Stocks have more than doubled since Aquino took office. The peso has advanced more than 12 percent in that period and was the biggest gainer last year after the South Korean won among 11 Asian currencies tracked by Bloomberg.
“We’re trying to guard against the creation of asset bubbles,” Aquino said. “So long as we are very conscious that if a particular sector becomes too hot that we intervene, perhaps put incentives in other areas.”
A key marker for success will be his ability to keep citizens from seeking work abroad, said Aquino. The president cited the employment of several hundred overseas Filipino workers from places like Singapore and Macau in a new casino and hotel complex in Manila as an example of efforts to provide jobs.
The number of overseas Filipino workers climbed 15 percent in 2011 to almost 1.7 million, the Philippine Overseas Employment Administration said.
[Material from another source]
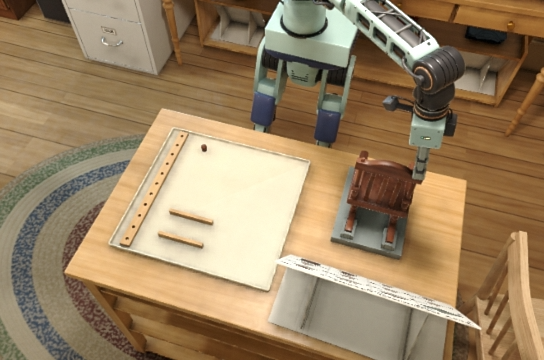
The funds they sent home totaled $21.4 billion last year, equivalent to about 10 percent of gross domestic product.
“That is one of the most significant tests, that it’s no longer the be all and end all of how to get out of this country,” he said.
Aquino served for 12 years in Congress before he became president in June 2010. His father was jailed by Ferdinand Marcos and assassinated in 1983 on his return from the U.S., where he had undergone heart surgery after falling ill in prison. Aquino’s mother, Corazon, became president in 1986 after Marcos was ousted.
He said he believed his parents would be happy with what he has achieved so far as president, though they would tell him it’s not enough.
“When I was in grade school, I reported I was top three in my class and my dad in particular said: ‘Top three? That’s good. When will you be number one?’” he said. “If they were to talk to me face to face, they would say: ‘It’s not enough, you have to go higher than what you have achieved,’ and I agree with them.”